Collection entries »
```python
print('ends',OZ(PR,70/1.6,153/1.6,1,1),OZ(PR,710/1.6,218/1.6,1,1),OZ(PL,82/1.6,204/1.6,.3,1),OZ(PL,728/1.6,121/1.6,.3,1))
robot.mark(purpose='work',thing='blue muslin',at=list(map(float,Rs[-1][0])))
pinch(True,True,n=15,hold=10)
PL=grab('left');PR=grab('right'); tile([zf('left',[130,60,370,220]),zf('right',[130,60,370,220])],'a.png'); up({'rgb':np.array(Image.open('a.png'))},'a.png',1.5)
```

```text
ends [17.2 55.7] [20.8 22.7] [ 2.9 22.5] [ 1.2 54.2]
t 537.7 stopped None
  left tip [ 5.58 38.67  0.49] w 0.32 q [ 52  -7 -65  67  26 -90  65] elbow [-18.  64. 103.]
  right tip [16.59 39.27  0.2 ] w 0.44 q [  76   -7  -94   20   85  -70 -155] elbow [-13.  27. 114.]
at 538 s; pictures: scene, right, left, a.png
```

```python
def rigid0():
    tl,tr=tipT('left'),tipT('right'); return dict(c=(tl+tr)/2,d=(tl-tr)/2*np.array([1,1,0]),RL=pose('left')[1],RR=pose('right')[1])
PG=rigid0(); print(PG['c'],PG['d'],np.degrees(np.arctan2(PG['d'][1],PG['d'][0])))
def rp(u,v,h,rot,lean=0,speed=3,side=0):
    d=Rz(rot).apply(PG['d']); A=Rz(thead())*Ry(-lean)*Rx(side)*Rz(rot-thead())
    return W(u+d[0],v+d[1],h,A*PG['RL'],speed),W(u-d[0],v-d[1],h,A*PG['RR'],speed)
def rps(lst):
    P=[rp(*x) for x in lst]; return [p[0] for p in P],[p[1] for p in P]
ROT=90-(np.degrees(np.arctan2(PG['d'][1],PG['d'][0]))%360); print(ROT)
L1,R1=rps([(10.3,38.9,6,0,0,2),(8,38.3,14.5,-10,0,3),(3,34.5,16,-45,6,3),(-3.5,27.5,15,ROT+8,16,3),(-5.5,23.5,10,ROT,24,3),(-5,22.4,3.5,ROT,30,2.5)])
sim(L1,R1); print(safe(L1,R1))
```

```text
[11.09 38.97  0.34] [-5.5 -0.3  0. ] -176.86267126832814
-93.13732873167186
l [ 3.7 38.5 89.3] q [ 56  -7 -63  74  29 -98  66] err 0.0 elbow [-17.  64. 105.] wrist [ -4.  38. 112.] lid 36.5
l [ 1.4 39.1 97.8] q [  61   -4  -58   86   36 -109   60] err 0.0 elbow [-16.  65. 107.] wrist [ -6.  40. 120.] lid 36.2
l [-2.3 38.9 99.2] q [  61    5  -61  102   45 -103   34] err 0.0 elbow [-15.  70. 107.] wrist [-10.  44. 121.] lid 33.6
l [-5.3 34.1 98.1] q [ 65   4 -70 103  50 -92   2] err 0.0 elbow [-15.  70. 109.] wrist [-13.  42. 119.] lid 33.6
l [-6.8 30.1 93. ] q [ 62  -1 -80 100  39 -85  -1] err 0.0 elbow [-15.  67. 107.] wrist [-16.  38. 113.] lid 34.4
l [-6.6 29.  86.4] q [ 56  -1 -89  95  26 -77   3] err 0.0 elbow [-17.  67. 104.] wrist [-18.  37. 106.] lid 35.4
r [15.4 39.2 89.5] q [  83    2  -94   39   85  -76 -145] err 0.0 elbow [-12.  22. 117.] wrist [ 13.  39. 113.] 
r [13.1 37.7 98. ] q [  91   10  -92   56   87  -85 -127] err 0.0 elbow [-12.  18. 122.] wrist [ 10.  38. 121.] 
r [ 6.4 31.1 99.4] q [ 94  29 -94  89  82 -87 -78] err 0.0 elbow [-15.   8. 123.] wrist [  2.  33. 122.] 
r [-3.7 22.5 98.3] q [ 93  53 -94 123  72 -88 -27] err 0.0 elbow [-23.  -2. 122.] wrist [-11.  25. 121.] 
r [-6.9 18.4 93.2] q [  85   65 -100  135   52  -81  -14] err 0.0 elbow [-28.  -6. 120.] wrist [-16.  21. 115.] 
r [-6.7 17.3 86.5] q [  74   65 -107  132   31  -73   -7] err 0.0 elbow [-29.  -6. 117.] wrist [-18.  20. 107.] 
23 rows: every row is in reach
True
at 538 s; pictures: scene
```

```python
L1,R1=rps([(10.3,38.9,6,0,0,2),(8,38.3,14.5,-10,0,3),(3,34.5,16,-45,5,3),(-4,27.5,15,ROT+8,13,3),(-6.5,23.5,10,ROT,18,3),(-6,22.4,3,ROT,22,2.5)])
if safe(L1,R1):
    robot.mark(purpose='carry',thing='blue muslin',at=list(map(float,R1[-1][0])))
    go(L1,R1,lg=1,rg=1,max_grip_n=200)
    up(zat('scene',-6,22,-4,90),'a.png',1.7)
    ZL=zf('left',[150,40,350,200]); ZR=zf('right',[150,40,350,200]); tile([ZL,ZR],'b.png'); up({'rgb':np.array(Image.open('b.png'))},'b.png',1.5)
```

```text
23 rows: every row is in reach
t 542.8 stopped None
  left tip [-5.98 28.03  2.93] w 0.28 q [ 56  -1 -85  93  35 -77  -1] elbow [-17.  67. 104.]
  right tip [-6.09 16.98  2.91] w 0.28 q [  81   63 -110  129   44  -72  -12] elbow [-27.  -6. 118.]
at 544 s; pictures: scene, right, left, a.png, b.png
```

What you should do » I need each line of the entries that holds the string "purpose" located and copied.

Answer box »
robot.mark(purpose='work',thing='blue muslin',at=list(map(float,Rs[-1][0])))
    robot.mark(purpose='carry',thing='blue muslin',at=list(map(float,R1[-1][0])))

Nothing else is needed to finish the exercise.